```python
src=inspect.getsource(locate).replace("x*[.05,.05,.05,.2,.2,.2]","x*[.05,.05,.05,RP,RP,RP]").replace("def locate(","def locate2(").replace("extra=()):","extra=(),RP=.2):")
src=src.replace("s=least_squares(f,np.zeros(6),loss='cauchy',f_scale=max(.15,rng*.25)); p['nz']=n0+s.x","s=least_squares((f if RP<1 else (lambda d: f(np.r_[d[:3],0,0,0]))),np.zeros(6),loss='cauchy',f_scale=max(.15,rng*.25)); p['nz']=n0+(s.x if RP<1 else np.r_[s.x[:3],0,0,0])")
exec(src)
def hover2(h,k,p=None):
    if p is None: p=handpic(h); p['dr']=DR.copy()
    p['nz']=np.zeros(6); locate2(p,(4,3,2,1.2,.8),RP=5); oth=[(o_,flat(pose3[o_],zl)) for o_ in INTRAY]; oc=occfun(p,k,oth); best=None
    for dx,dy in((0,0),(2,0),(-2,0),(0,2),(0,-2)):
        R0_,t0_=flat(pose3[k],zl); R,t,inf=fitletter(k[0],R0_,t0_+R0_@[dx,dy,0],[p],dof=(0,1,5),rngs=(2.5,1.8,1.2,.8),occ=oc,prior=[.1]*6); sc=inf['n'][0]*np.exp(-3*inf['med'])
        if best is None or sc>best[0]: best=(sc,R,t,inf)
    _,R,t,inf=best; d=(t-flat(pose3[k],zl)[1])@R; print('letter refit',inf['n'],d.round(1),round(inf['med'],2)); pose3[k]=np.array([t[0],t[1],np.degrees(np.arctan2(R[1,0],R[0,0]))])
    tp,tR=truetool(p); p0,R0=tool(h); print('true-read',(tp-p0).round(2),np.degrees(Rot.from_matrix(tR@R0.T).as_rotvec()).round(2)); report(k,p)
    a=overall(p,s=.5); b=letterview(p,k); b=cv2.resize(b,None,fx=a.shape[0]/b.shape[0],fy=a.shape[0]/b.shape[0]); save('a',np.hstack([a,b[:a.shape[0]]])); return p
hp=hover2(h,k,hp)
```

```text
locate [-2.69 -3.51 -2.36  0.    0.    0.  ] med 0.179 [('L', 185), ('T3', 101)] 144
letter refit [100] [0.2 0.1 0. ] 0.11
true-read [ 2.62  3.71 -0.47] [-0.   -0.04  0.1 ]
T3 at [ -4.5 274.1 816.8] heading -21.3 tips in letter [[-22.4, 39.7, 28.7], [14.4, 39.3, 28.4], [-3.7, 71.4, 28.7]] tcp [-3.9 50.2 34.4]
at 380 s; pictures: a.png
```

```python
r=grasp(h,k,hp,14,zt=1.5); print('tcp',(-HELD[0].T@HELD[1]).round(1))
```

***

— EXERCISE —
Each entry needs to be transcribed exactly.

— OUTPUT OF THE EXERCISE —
```python
src=inspect.getsource(locate).replace("x*[.05,.05,.05,.2,.2,.2]","x*[.05,.05,.05,RP,RP,RP]").replace("def locate(","def locate2(").replace("extra=()):","extra=(),RP=.2):")
src=src.replace("s=least_squares(f,np.zeros(6),loss='cauchy',f_scale=max(.15,rng*.25)); p['nz']=n0+s.x","s=least_squares((f if RP<1 else (lambda d: f(np.r_[d[:3],0,0,0]))),np.zeros(6),loss='cauchy',f_scale=max(.15,rng*.25)); p['nz']=n0+(s.x if RP<1 else np.r_[s.x[:3],0,0,0])")
exec(src)
def hover2(h,k,p=None):
    if p is None: p=handpic(h); p['dr']=DR.copy()
    p['nz']=np.zeros(6); locate2(p,(4,3,2,1.2,.8),RP=5); oth=[(o_,flat(pose3[o_],zl)) for o_ in INTRAY]; oc=occfun(p,k,oth); best=None
    for dx,dy in((0,0),(2,0),(-2,0),(0,2),(0,-2)):
        R0_,t0_=flat(pose3[k],zl); R,t,inf=fitletter(k[0],R0_,t0_+R0_@[dx,dy,0],[p],dof=(0,1,5),rngs=(2.5,1.8,1.2,.8),occ=oc,prior=[.1]*6); sc=inf['n'][0]*np.exp(-3*inf['med'])
        if best is None or sc>best[0]: best=(sc,R,t,inf)
    _,R,t,inf=best; d=(t-flat(pose3[k],zl)[1])@R; print('letter refit',inf['n'],d.round(1),round(inf['med'],2)); pose3[k]=np.array([t[0],t[1],np.degrees(np.arctan2(R[1,0],R[0,0]))])
    tp,tR=truetool(p); p0,R0=tool(h); print('true-read',(tp-p0).round(2),np.degrees(Rot.from_matrix(tR@R0.T).as_rotvec()).round(2)); report(k,p)
    a=overall(p,s=.5); b=letterview(p,k); b=cv2.resize(b,None,fx=a.shape[0]/b.shape[0],fy=a.shape[0]/b.shape[0]); save('a',np.hstack([a,b[:a.shape[0]]])); return p
hp=hover2(h,k,hp)
```

```text
locate [-2.69 -3.51 -2.36  0.    0.    0.  ] med 0.179 [('L', 185), ('T3', 101)] 144
letter refit [100] [0.2 0.1 0. ] 0.11
true-read [ 2.62  3.71 -0.47] [-0.   -0.04  0.1 ]
T3 at [ -4.5 274.1 816.8] heading -21.3 tips in letter [[-22.4, 39.7, 28.7], [14.4, 39.3, 28.4], [-3.7, 71.4, 28.7]] tcp [-3.9 50.2 34.4]
at 380 s; pictures: a.png
```

```python
r=grasp(h,k,hp,14,zt=1.5); print('tcp',(-HELD[0].T@HELD[1]).round(1))
```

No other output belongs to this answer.